Sukses

AS Dilanda Musim Dingin, Harga Minyak Naik ke Level Tertinggi 13 Bulan

Liputan6.com, Jakarta - Cuaca yang dingin di seluruh AS memicu reli harga minyak mentah West Texas Intermediate berada di atas USD 60 per barel untuk pertama kalinya sejak hari-hari awal pandemi virus corona.

Dikutip dari CNBC, Selasa (16/2/2021), harga minyak mentah berjangka WTI naik 67 sen, atau 1,1 persen menjadi USD 60,14 per barel Senin pagi sekitar 10:08 pagi ET. Lonjakan tersebut membawa minyak mentah berjangka WTI naik 24 persen sejauh ini di tahun 2021. Ini menyentuh USD 60,77 per barel di awal sesi, level tertinggi sejak Januari 2020.

Minyak mentah Brent, patokan internasional, naik 1,3 persen menjadi USD 63,26 setelah mencapai level tertinggi 13-bulan.

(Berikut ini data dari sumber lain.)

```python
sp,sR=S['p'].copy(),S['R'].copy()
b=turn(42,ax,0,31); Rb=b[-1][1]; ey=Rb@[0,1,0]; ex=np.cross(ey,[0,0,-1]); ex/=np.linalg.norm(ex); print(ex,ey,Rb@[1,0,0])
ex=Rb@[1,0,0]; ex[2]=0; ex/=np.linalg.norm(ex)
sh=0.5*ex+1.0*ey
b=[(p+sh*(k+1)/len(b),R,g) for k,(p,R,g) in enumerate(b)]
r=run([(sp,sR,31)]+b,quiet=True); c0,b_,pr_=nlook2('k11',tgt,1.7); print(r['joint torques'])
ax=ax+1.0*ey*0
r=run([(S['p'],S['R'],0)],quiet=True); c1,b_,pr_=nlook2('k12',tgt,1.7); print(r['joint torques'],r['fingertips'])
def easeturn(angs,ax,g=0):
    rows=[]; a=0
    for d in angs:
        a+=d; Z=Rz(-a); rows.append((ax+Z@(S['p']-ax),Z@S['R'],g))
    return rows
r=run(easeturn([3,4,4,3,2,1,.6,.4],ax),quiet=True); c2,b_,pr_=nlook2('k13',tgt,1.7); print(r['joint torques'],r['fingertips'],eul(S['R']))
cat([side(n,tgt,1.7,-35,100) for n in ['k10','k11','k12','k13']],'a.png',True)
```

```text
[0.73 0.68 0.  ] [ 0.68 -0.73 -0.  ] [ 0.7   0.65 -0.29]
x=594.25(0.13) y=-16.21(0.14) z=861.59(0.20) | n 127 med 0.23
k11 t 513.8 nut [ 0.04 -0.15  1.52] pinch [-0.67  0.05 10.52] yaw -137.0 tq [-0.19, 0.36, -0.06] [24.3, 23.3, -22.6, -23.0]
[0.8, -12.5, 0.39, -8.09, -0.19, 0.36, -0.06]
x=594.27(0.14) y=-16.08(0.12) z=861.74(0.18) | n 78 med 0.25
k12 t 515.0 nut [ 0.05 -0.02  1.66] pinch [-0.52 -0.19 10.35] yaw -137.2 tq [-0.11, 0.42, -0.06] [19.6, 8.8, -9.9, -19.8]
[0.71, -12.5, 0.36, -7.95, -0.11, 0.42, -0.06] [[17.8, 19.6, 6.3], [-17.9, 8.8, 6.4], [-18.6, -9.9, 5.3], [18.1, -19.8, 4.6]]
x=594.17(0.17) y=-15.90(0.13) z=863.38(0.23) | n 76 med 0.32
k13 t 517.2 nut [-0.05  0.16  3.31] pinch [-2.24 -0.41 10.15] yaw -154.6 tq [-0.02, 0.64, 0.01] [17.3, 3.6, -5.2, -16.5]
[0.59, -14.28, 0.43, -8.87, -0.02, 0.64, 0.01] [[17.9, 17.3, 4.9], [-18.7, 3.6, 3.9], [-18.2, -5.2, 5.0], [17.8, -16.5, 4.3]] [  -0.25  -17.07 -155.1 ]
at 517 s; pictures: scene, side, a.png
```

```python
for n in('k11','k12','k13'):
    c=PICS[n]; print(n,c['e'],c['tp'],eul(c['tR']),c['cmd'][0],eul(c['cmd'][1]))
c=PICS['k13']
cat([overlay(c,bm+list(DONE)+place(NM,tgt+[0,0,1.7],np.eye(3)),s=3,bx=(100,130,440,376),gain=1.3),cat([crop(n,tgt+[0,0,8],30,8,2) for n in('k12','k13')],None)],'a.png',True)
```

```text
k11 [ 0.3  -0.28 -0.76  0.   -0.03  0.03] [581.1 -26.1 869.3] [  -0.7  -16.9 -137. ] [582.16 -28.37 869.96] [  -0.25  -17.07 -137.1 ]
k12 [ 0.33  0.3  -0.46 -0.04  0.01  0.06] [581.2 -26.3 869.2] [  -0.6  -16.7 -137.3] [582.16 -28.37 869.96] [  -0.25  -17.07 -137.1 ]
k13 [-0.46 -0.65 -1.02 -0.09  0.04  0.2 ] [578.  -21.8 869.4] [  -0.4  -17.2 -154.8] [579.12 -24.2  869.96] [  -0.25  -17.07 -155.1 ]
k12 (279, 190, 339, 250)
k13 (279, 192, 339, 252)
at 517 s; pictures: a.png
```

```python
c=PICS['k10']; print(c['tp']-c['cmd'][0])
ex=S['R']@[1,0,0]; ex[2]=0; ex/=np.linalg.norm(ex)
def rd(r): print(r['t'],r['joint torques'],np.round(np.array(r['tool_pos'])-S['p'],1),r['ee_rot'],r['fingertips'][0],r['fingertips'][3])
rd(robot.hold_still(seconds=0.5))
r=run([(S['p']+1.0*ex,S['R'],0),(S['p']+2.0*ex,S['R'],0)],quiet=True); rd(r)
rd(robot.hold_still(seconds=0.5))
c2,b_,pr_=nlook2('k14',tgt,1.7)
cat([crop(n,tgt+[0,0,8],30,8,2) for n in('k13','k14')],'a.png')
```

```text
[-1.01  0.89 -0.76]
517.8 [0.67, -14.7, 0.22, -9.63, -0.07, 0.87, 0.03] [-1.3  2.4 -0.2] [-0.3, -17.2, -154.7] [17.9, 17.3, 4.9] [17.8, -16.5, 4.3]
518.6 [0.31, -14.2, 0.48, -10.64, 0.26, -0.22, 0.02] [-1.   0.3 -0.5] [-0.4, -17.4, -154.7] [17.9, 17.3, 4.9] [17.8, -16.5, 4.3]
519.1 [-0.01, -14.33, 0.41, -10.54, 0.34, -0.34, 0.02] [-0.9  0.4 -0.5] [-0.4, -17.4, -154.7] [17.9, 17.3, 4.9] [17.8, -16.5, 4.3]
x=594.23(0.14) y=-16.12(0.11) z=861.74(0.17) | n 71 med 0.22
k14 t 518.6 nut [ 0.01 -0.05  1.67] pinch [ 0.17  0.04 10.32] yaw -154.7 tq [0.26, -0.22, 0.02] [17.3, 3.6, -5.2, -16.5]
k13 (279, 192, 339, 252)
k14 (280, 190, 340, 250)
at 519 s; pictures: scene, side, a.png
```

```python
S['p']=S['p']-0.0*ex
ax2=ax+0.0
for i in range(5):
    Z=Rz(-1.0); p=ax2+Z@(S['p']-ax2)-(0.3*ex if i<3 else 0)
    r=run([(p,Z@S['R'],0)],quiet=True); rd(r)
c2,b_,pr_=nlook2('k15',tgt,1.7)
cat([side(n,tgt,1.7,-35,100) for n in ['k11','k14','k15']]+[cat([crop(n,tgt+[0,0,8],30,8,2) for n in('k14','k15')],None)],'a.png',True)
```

Lonjakan terbaru di pasar energi datang ketika cuaca dingin melanda sebagian AS dan mendorong permintaan untuk listrik dan bahan bakar sekaligus mengancam produksi hamstring di Texas.

"Badai musim dingin dan ledakan cuaca dingin di kutub yang menuju selatan ke Houston mungkin memiliki beberapa dampak yang parah pada industri minyak," tulis analis minyak Andy Lipow pada akhir pekan.

"Cuaca yang dingin berarti banyak sumur minyak yang mungkin tertutup. Air dihasilkan bersama minyak, sehingga air dapat membekukan peralatan," tambahnya. “Udara dingin memengaruhi produksi minyak di Kanada, North Dakota, Oklahoma, Texas, dan tempat lain,” tambahnya.

Lebih dari 150 juta orang Amerika saat ini berada di bawah beberapa kategori penasehat cuaca musim dingin, menurut National Weather Service. Pada Senin pagi, badan tersebut memprediksikan "badai musim dingin yang besar" untuk membuang salju tebal dan es yang signifikan dari dataran selatan dan Lembah Ohio ke Timur Laut.

 

2 dari 3 halaman

Badai Musim Dingin

Lipow, presiden Lipow Oil Associates yang berbasis di Texas, menambahkan bahwa meskipun badai musim dingin kemungkinan tidak separah badai Kategori 5 yang diketahui di Gulf Coast, kemungkinan besar kilang yang baik akan memperlambat operasi dan bersiap untuk pemadaman.

Dia juga mencatat bahwa badai sebagian merupakan penyebab kenaikan harga bensin yang stabil selama seminggu terakhir.

Harga rata-rata per galon bensin biasa naik menjadi USD 2,46 dari USD 2,41, menurut laporan mingguan terbaru dari Administrasi Informasi Energi AS. Analis memperkirakan bahwa laporan mingguan EIA berikutnya, yang akan dirilis Selasa, akan menunjukkan bahwa harga gas eceran naik lebih lanjut.

Reli harga minyak mentah baru-baru ini juga menandai perpanjangan dari rebound pasar minyak sejak pandemi virus korona memusnahkan permintaan produk minyak bumi sepanjang tahun 2020 dan mengirim harga minyak mentah terguncang pada bulan April.